Some AI use will be obvious. For example, an employer may decide to introduce a particular AI platform for document drafting or customer service. Other AI use may be less obvious, particularly where employees are using free or publicly available AI tools informally to help with day-to-day work.
The important point for employers is that AI may already be in use within the business, even where no formal decision has been taken to introduce it.
Employers should therefore avoid assumptions and instead focus on understanding how AI is actually being used, who is using it, what information is being processed and whether proper safeguards are in place.
Why Should Employers Take AI Seriously?
There are several reasons employers should take AI seriously.
First, there is the legal risk. If AI is used in recruitment, performance management, redundancy selection, disciplinary issues or workplace monitoring, it may create risks relating to discrimination, data protection, privacy, unfair dismissal and employee relations. The UK does not currently have one single AI-specific law covering AI as a technology; instead, AI is regulated through the context in which it is used and through existing legal frameworks.
Secondly, there is a management risk. AI-generated information may be inaccurate, incomplete or misleading. If managers rely too heavily on AI without applying proper judgment, this may lead to poor decisions and avoidable disputes.
Thirdly, there is a commercial opportunity. Used properly, AI can help employers save time, improve consistency and reduce administrative pressure, transforming the workplace.
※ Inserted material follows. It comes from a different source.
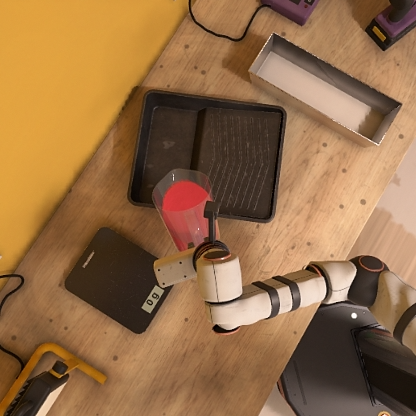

Acas has reported that one third of employers think AI will increase productivity, but has also emphasised that employers should develop clear workplace policies and consult workers and representatives when AI is introduced.
The Starting Point: Understanding How AI Is Already Being Used
Before introducing an AI policy, employers should first understand how AI is already being used in practice.
In many workplaces, employees may already be using AI informally. This could include using AI to draft emails, summarise documents, prepare reports, generate marketing content, produce meeting notes, analyse spreadsheets, answer customer queries or help with HR documents.
This may be happening without senior management, HR or IT being fully aware of it.
That creates a problem. An employer cannot properly manage the risks of AI if it does not know:
- which AI tools are being used;
- who is using them;
- what information is being uploaded;
- whether personal data or confidential information is being processed;
- whether AI is being used in recruitment or employee management;
- whether managers understand the risks and benefits of AI adoption;
- whether employees have received guidance or training;
- whether existing policies deal with AI.
For that reason, a practical first step is to carry out an internal AI audit or staff questionnaire.
Free AI Workplace Questionnaire for Employers
To assist employers, we have prepared a free AI Workplace Questionnaire which can be used as a starting point for assessing how AI is currently being used within an organisation.
The questionnaire is designed to help employers identify:
- whether employees are already using AI tools;
- which AI platforms are being used;
- what tasks AI is being used for;
- whether confidential information, personal data or client information is being entered into AI tools;
- whether AI is being used for HR, recruitment or employee management purposes;
- whether employees understand the risks of AI-generated content;
- whether managers need training;
- whether an AI policy is required;
- whether existing data protection, confidentiality, IT and disciplinary policies need to be updated.
The questionnaire can help employers move from a general concern about AI to a more informed and practical plan. It can also assist with preparing an AI policy that reflects how the business actually operates, rather than relying on a generic policy that may not address the real risks.
A link to the free AI Workplace Questionnaire can be found here: [insert link].
AI and Recruitment
Recruitment is one of the areas where AI can appear particularly attractive. AI tools may be used to draft job adverts, screen CVs, rank candidates, assess tests, analyse interview responses or communicate with applicants.
However, recruitment is also one of the highest-risk areas.
The Information Commissioner’s Office has recently highlighted the use of AI and automation in recruitment, including tools used to sift CVs and score online assessments. The ICO has also emphasised the importance of transparency and the need for employers to use people’s personal information fairly when automated tools are used in recruitment.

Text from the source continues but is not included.